University of Calgary Press, Calgary, 2009 285 pp., illus., $29.95 paperback

Full disclosure: I’m a Central Canadian with only a sketchy grasp of frontier history. Frankly, I don’t know my Assiniboia from a hole in the ground, so if even I can appreciate an economic history of ranching in turn-of-the-twentieth-century Alberta, you can bet it’s a book that will interest the general history reader.

So it is with Somebody Else’s Money by Warren Elofson, head of the history department at the University of Calgary. Through analysis of correspondence and other Walrond records, as well as personal papers, and both press and official reports, Elofson manages to identify and explain the many forces that shaped this ambitious enterprise, a 300,000-acre cattle-and-horse ranch in the foothills of the Rockies. His illuminating book will interest the serious student of Western Canadian history with its in-depth economic analysis, scholarship, and insights; but it will also please a casual reader, like me, who may skim the occasional overly academic page while still enjoying the narrative.

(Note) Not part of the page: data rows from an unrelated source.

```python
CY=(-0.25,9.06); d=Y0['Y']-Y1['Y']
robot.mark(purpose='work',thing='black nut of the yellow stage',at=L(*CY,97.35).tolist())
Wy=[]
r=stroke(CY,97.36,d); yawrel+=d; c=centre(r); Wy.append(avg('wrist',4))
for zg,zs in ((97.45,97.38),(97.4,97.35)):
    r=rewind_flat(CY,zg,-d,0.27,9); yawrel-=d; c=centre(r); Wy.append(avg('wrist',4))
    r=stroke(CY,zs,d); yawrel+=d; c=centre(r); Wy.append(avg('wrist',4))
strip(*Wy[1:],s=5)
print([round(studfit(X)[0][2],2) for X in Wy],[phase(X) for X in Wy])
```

For starters, there’s the protagonist, Dr. Duncan McEachran, an abrasive but well-connected Scottish-born veterinarian and sometime chief veterinary inspector of Canada. He was the principal promoter of the ranch, its absentee manager, and in time became its president. Through a combination of resilience, conservative connections on both sides of the Atlantic, relentless public optimism, and self-interested calculation, McEachran managed to sidestep, ignore, occasionally overcome, and often misrepresent an almost biblical litany of setbacks over the course of a quarter-century. Most impressively, he always ensured that he was financially looked-after, making him the only person to make a fortune from the ranch.

Even so, McEachran and his managers made many miscalculations and misjudgments: cattle were left to fend for themselves on the open range in winter with disastrous results; a foray into the horse business was a fiasco; a rigid commitment to pay dividends continually forced unwise short-term decision-making; and an almost farcical, decades-long delusion about the number of cattle actually owned by the Walrond repeatedly gave investors a false sense of security when alarm bells should have been ringing.

Underlying all the errors was ignorance of the environment (plus ça change). The prairie was pitched to investors as a virtually limitless renewable resource. In fact, prairie grasses need considerable time to regenerate after grazing. For a nomadic species, such as buffalo, this presents no problem. But cattle tend to linger in familiar pastures near water, and these soon became weedy and downtrodden.

Somebody Else’s Money is most telling, though, for the big-picture economic lessons it teaches. For example, Elofson details at length the challenge imposed on ranchers generally, and the Walrond in particular, by the rise of a de facto monopoly in purchasing and marketing Western Canadian beef. Interestingly, he suggests that collusion in the beef industry may have thwarted ranchers every bit as much as the better-known monopolistic practices of the railway, milling, and elevator syndicates in the grain markets.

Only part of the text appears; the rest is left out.